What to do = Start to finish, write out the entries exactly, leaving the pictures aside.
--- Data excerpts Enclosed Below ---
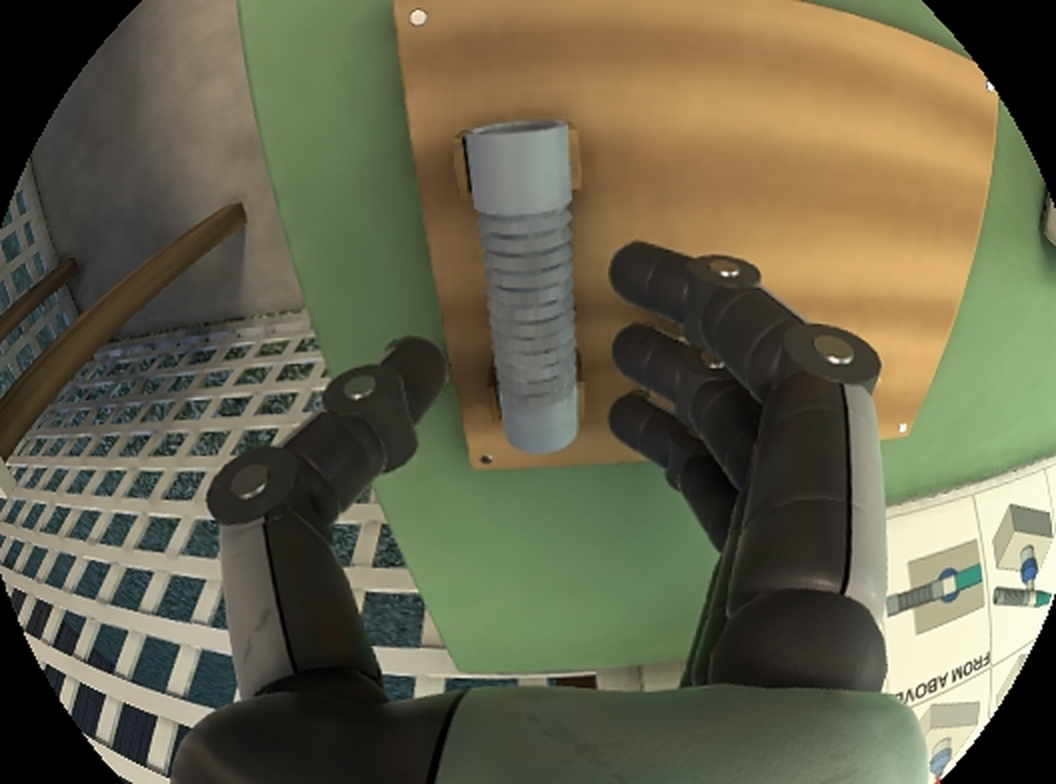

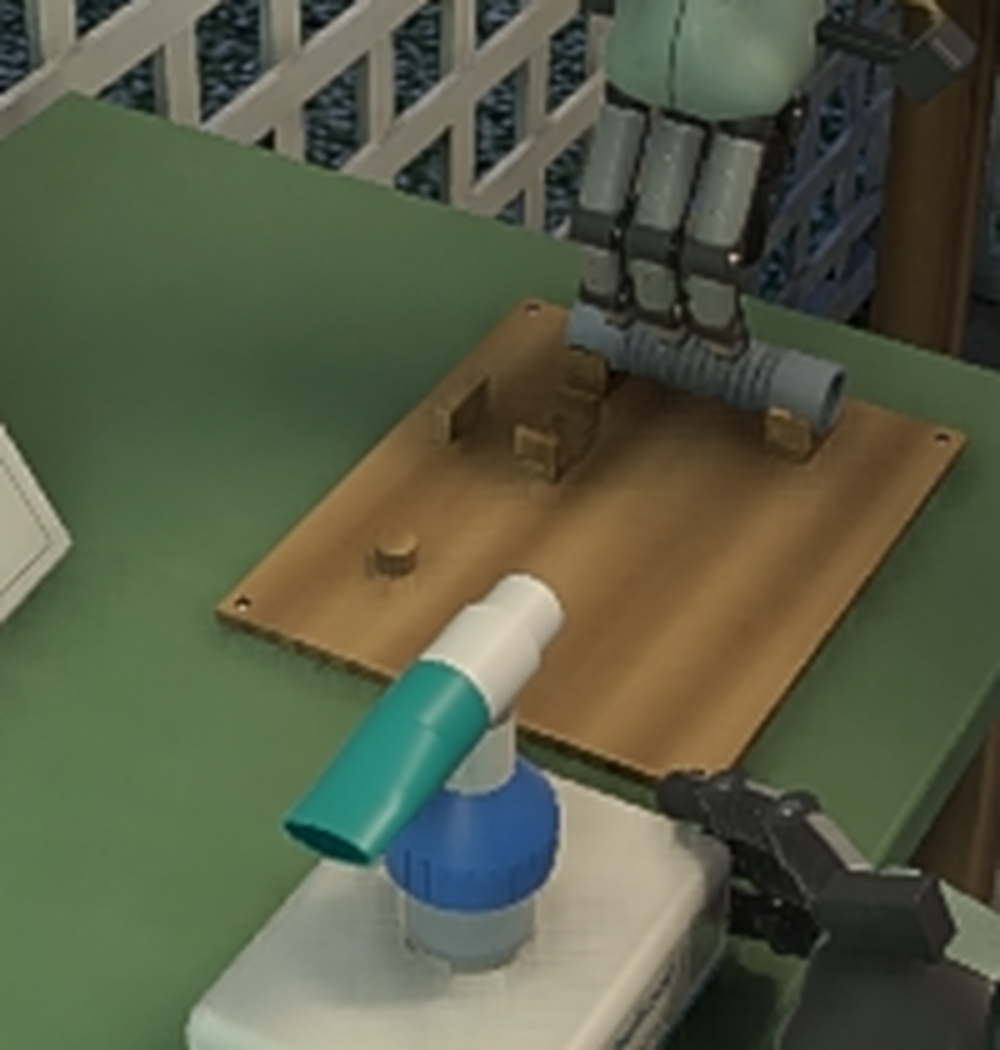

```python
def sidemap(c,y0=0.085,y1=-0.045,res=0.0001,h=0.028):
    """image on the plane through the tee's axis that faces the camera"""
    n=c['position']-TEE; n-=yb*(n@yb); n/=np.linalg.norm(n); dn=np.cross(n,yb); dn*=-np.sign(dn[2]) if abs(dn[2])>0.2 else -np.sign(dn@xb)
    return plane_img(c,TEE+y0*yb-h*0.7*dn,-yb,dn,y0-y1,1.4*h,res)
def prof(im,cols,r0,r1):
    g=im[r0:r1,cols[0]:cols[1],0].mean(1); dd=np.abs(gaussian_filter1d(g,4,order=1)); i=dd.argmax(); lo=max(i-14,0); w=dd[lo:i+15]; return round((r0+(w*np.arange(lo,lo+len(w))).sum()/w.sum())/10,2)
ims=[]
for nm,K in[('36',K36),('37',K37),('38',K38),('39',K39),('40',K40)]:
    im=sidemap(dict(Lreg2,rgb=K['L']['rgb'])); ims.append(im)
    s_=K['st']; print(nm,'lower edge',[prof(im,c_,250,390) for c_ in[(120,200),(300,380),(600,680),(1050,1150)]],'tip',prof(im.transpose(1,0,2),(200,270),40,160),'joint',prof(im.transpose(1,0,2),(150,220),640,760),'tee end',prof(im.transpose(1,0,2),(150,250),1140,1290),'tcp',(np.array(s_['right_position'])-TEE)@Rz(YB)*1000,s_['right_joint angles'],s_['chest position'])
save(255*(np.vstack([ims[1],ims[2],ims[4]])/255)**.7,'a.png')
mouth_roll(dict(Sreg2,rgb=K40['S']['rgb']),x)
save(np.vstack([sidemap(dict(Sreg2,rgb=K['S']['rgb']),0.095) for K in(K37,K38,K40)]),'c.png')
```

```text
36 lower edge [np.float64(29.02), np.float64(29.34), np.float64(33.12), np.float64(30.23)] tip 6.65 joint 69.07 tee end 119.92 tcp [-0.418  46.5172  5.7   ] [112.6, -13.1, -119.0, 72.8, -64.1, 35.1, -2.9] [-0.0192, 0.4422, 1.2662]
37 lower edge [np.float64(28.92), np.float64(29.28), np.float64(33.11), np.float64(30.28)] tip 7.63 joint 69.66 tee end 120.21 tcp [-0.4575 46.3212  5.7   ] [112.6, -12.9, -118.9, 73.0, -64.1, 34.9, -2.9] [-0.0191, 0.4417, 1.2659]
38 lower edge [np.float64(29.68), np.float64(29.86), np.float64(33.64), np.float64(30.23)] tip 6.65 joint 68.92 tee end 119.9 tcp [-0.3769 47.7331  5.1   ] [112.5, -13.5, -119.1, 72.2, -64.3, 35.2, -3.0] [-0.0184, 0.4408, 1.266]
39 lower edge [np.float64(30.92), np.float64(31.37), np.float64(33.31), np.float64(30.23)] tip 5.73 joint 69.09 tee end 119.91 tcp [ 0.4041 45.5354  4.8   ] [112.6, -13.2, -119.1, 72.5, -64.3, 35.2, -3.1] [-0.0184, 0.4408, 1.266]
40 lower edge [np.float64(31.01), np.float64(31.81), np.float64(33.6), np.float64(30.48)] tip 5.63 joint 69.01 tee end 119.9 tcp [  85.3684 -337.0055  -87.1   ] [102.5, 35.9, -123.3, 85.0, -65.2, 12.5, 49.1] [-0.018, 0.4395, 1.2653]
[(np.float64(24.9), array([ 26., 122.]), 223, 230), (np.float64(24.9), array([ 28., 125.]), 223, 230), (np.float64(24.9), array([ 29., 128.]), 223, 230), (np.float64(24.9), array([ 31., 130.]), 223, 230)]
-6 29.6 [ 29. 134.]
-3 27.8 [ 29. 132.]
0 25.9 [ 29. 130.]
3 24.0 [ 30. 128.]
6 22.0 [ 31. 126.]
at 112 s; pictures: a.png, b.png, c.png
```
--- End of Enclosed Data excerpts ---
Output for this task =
```python
def sidemap(c,y0=0.085,y1=-0.045,res=0.0001,h=0.028):
    """image on the plane through the tee's axis that faces the camera"""
    n=c['position']-TEE; n-=yb*(n@yb); n/=np.linalg.norm(n); dn=np.cross(n,yb); dn*=-np.sign(dn[2]) if abs(dn[2])>0.2 else -np.sign(dn@xb)
    return plane_img(c,TEE+y0*yb-h*0.7*dn,-yb,dn,y0-y1,1.4*h,res)
def prof(im,cols,r0,r1):
    g=im[r0:r1,cols[0]:cols[1],0].mean(1); dd=np.abs(gaussian_filter1d(g,4,order=1)); i=dd.argmax(); lo=max(i-14,0); w=dd[lo:i+15]; return round((r0+(w*np.arange(lo,lo+len(w))).sum()/w.sum())/10,2)
ims=[]
for nm,K in[('36',K36),('37',K37),('38',K38),('39',K39),('40',K40)]:
    im=sidemap(dict(Lreg2,rgb=K['L']['rgb'])); ims.append(im)
    s_=K['st']; print(nm,'lower edge',[prof(im,c_,250,390) for c_ in[(120,200),(300,380),(600,680),(1050,1150)]],'tip',prof(im.transpose(1,0,2),(200,270),40,160),'joint',prof(im.transpose(1,0,2),(150,220),640,760),'tee end',prof(im.transpose(1,0,2),(150,250),1140,1290),'tcp',(np.array(s_['right_position'])-TEE)@Rz(YB)*1000,s_['right_joint angles'],s_['chest position'])
save(255*(np.vstack([ims[1],ims[2],ims[4]])/255)**.7,'a.png')
mouth_roll(dict(Sreg2,rgb=K40['S']['rgb']),x)
save(np.vstack([sidemap(dict(Sreg2,rgb=K['S']['rgb']),0.095) for K in(K37,K38,K40)]),'c.png')
```

```text
36 lower edge [np.float64(29.02), np.float64(29.34), np.float64(33.12), np.float64(30.23)] tip 6.65 joint 69.07 tee end 119.92 tcp [-0.418  46.5172  5.7   ] [112.6, -13.1, -119.0, 72.8, -64.1, 35.1, -2.9] [-0.0192, 0.4422, 1.2662]
37 lower edge [np.float64(28.92), np.float64(29.28), np.float64(33.11), np.float64(30.28)] tip 7.63 joint 69.66 tee end 120.21 tcp [-0.4575 46.3212  5.7   ] [112.6, -12.9, -118.9, 73.0, -64.1, 34.9, -2.9] [-0.0191, 0.4417, 1.2659]
38 lower edge [np.float64(29.68), np.float64(29.86), np.float64(33.64), np.float64(30.23)] tip 6.65 joint 68.92 tee end 119.9 tcp [-0.3769 47.7331  5.1   ] [112.5, -13.5, -119.1, 72.2, -64.3, 35.2, -3.0] [-0.0184, 0.4408, 1.266]
39 lower edge [np.float64(30.92), np.float64(31.37), np.float64(33.31), np.float64(30.23)] tip 5.73 joint 69.09 tee end 119.91 tcp [ 0.4041 45.5354  4.8   ] [112.6, -13.2, -119.1, 72.5, -64.3, 35.2, -3.1] [-0.0184, 0.4408, 1.266]
40 lower edge [np.float64(31.01), np.float64(31.81), np.float64(33.6), np.float64(30.48)] tip 5.63 joint 69.01 tee end 119.9 tcp [  85.3684 -337.0055  -87.1   ] [102.5, 35.9, -123.3, 85.0, -65.2, 12.5, 49.1] [-0.018, 0.4395, 1.2653]
[(np.float64(24.9), array([ 26., 122.]), 223, 230), (np.float64(24.9), array([ 28., 125.]), 223, 230), (np.float64(24.9), array([ 29., 128.]), 223, 230), (np.float64(24.9), array([ 31., 130.]), 223, 230)]
-6 29.6 [ 29. 134.]
-3 27.8 [ 29. 132.]
0 25.9 [ 29. 130.]
3 24.0 [ 30. 128.]
6 22.0 [ 31. 126.]
at 112 s; pictures: a.png, b.png, c.png
```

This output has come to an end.